In the most recent nuclear cooperation agreement​—​with the United Arab Emirates​—​the UAE pledged not to acquire facilities to enrich uranium or reprocess plutonium, period. But efforts in Congress to put the same conditions in prospective agreements have run into opposition from Saudi Arabia and other countries, and from the Obama administration itself, which brings up the hoary argument that if Congress insists on overly strict conditions then other countries’ exporters will get the sales.

That said, even if states that lacked nuclear weapons agreed to such conditions, enforcing their pledges would still remain a chancy matter if only because U.S. administrations have too often succumbed to the temptation to reward friends and prospective nuclear customers.
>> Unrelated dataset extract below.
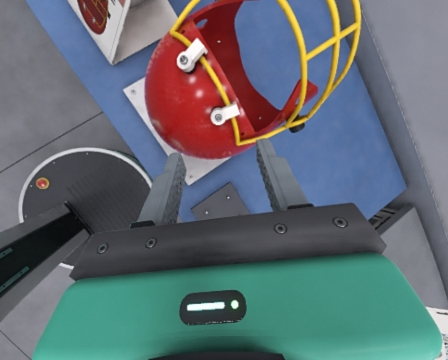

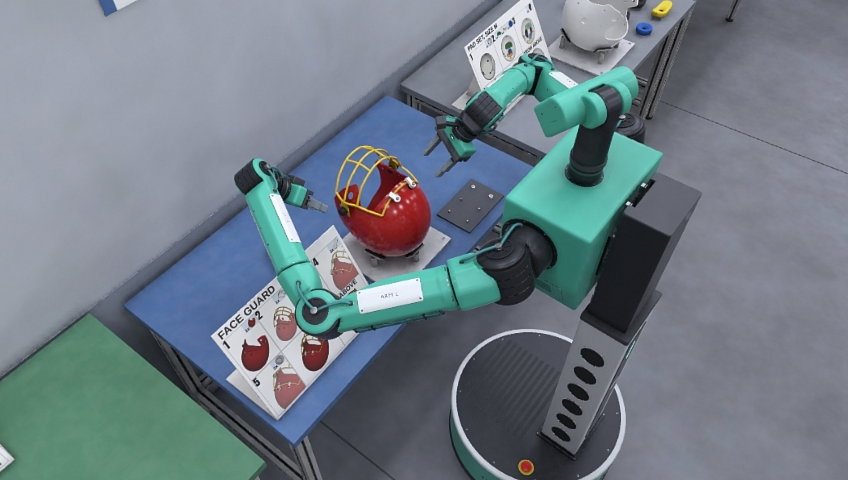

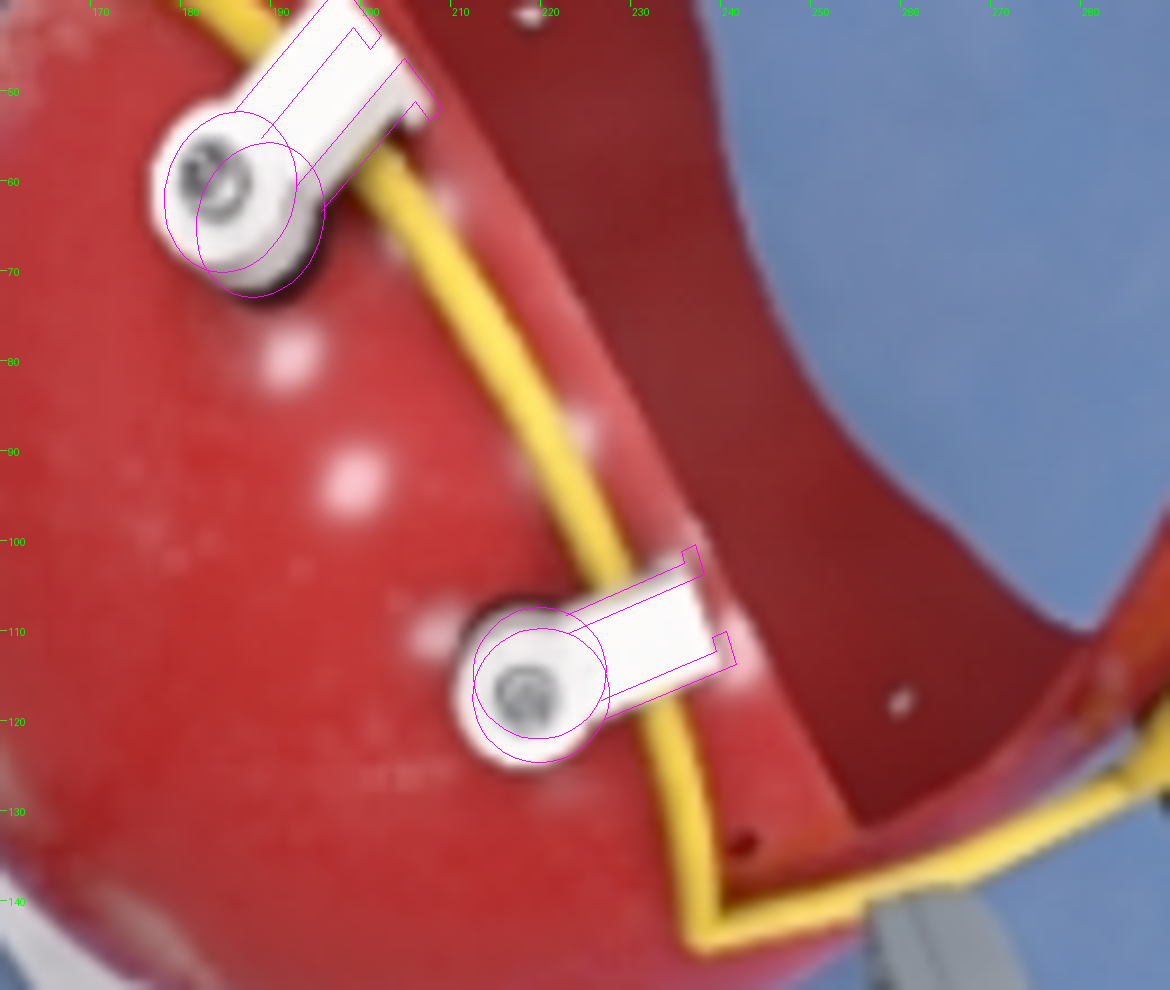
Consider, for example, the generous exception from U.S. nuclear export requirements that Congress carved out for India, freeing it from the law’s requirement that it allow IAEA inspection of all its nuclear plants.

In this regard, Saudi Arabia is a particularly worrisome case. It has announced plans to spend $100 billion on LWRs over the next 20 years. This financial inducement is likely to encourage bargaining over all manner of things, including nonproliferation. Meanwhile, senior Saudi officials have expressed interest in nuclear weapons, at least in the event Iran gets close to acquiring them.

In this regard, the Saudis may learn all too much from Tehran. Iran, we should remember, has been a diligent student of North Korea’s nuclear activities, watching carefully what it has been able to get away with in its stiff-arming of the international nonproliferation regime. In short, we cannot treat North Korea​—​its enrichment, its nuclear weapons efforts, and its LWR​—​as if it were a separable problem from that of Iran and Saudi Arabia and other would-be bomb makers.

This conclusion should bear directly on the nonproliferation policies of the United States and other like-minded states. At a minimum, it requires looking askance at “peaceful” LWR exports until we find a way to enforce international nuclear nonproliferation rules. It would also help if the Energy Department would stop pushing commercialization of small nuclear reactors that could be mass-produced and​—​as it advertises​—​“delivered across the globe.”

Finally, the Obama administration and Congress would do well to leverage and engage each of the world’s key nuclear suppliers on how best to limit and condition such sales internationally. The U.S.-UAE nonproliferation conditions could be used as a point of departure. In any case, the goal must be clear—to prevent the emergence of yet more “peacefully” armed North Koreas and Irans.

Henry Sokolski is executive director of the Nonproliferation Policy Education Center.